"Any special ladies in the house tonight?" asks the saucy R&B star. He's met with a filling-shattering wail from the predominantly female crowd who can't get enough of this artist's "thang". Everythang’s a “thang” in Trey Songz’s world, a place where everythang revolves around bouts of rumpy pumpy.
His songs and their titles are determinedly lewd. Tracks such as "Dive In" (“Baby girl hold your breath/ We about to get so wet/ Swimming in your body, let me dive in”), “I Invented Sex” (“I want your body like right now/ You know I live a magnum lifestyle/ Baby, turn the lights down/ And I’m a turn you on”) and "Panty Wetter".

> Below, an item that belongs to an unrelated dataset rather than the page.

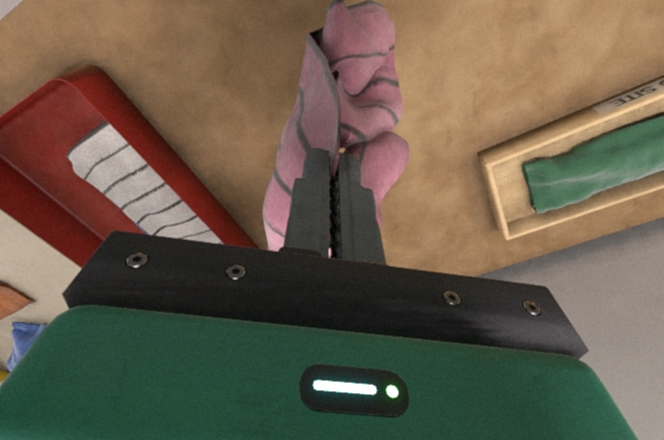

He can't stop banging on about sex. During one small stage break we're treated to a video of Songz dressed only in his black undies, performing press-ups and admiring himself in the mirror after a shower. His adoring hordes love it, hollering "Trey" throughout. When a semi-clad woman enters the video, they boo. It's panto.
"Don't let anyone get in the way of your dreams, I mean that... I love myself," he boasts midway through " Successful". And the 28-year-old Virginian with movie-star looks (he's just appeared as the hero in the latest Chainsaw Massacre film) is an undoubted success. Tremaine "Trey" Aldon Neverson has filled a R&B gap, benefiting hugely from Chris Brown's fall from grace in 2009. He's gone from mid-table lounge lizard to top pouter, and his latest, 18-song album, Chapter V, is graced with turns by hip-hop heavy hitters such as Diddy, Lil Wayne and Rick Ross.
However, in an R&B scene emboldened and invigorated by the likes of The Weeknd and, particularly, Frank Ocean, the retro-feeling Songz is the sort of run-of-the-mill smoothie who graces music-video stations from here to Jakarta. He deals in mass market, X Factor-friendly hip-hop, with dollops of sexual innuendo, but is ultimately about as dangerous as Fifi and the Flowertops.
This generous two-hour show is quite often an ordeal, only occasionally redeemed when Songz vaguely sounds like Prince doing "International Lover" or when he adopts some theatricality as he does on " Bad News" where the preening rapper prays for forgiveness and falls to his knees.
Ultimately, it's a slick and polished performance where Trey says all the right thangs to the ladeez - "Ever had a man that you didn't understand?" and "You know everytime I leave, I miss y'all" - but if you're a non-believer this is a crushingly tiresome experience.